Lange Passagen aus seinen Erfolgsbüchern des investigativen Journalismus Ehre deinen Vater und Du sollst begehren sind Glanzstücke der Informationsbeschaffung und ihrer Aufrollens. Präzise und psychologisch, ohne zu kommentieren. Einfach die Tatsachen als Szenen zu beschreiben, schafft fesselnde Einblicke in nicht-alltägliche Vorgänge oder Vorgänge, die den meisten von uns fremd sein dürften. Beeindruckend die Schilderung des fast blinden Besitzers der Pferderanch, auf der Charles Manson und seine Family ender der 60er "einziehen". Aus seiner eingeschränkten Perspektive schildert Talese die Abläufe und Bewegungen des Clans. Ohne jedes Wissen der späteren Fakten, geschieht nicht vieles und doch im Rückblick Rätselhaftes an dem Ort, und dann plötzlich die Flucht der pferdeverliebten Helfer von der Farm mit Eindringen der Polizei und der unfassbaren Aufdeckung des mysteriösen Doppellebens der vermeintlich "schrulligen" Aussteiger.

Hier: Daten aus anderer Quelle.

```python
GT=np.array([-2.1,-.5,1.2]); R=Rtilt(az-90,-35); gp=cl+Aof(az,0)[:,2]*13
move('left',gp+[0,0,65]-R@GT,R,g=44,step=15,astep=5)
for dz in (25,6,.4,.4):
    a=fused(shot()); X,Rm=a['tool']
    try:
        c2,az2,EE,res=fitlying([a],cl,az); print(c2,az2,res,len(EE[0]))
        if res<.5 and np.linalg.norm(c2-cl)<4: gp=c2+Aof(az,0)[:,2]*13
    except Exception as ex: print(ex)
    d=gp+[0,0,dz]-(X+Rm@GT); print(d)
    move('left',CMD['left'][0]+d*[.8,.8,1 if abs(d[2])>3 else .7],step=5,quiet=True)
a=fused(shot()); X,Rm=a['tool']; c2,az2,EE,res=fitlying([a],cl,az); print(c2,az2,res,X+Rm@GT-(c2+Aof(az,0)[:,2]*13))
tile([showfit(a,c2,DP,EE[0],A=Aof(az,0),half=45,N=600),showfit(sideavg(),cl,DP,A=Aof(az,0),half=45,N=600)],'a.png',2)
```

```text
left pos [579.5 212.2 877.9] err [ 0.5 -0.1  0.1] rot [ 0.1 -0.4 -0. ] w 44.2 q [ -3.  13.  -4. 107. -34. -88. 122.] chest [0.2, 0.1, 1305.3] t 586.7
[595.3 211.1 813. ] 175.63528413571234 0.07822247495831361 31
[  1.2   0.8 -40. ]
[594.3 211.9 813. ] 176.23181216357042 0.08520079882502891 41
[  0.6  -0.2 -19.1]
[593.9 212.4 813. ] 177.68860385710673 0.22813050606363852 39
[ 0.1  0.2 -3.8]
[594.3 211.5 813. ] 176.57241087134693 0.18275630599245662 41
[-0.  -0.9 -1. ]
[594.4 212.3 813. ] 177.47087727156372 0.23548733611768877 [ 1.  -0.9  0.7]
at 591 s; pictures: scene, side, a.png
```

Zwar ist auch diese Ausgabe nur ein Abriss von Taleses umfangreichen Schaffen, – die vor Jahren erschienene Sammlung bei Zweitausendeins bietet nicht weniger interessantes Material über Boomers, Muhammad Ali auf Kuba o.ä. –, doch wartet High Notes besonders mit den neueren Reportagen auf, wie zum Beispiel das Portrait Tony Bennetts und Lady Gagas im Studio auf ein Duett-Einsingen bestellt, das wie ein kleines Update der bedeutenden Sinatra-Story aufwartet, Bennett knapp zehn Jahre älter nur. Ein Treffen der entfernten Generationen.

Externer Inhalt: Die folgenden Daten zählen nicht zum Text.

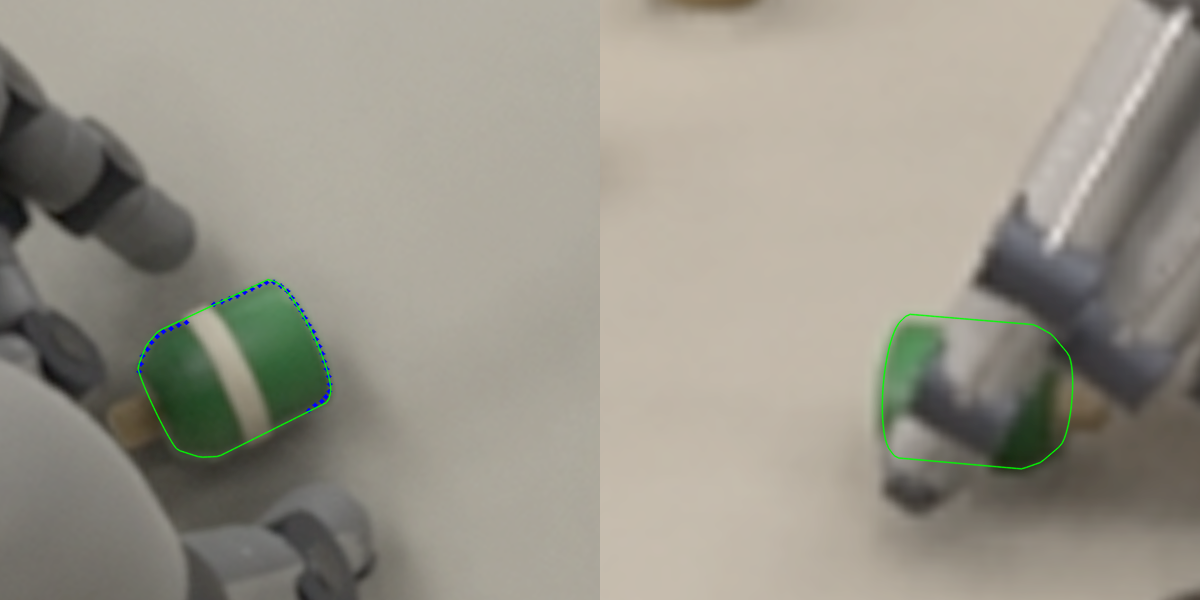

Der Band ist im Wesentlichen ein Panorama der letzen 60 Jahre. Privates und Dunkles, wie Öffentliches und Offensichtliches versammelt und kompiliert High Notes so elegant wie Taleses eigener Stil. Bei den hierzulande relativ wenigen Veröffentlichungen des literarischen Journalisten sollte das Buch schnell Hochstatus erlangen.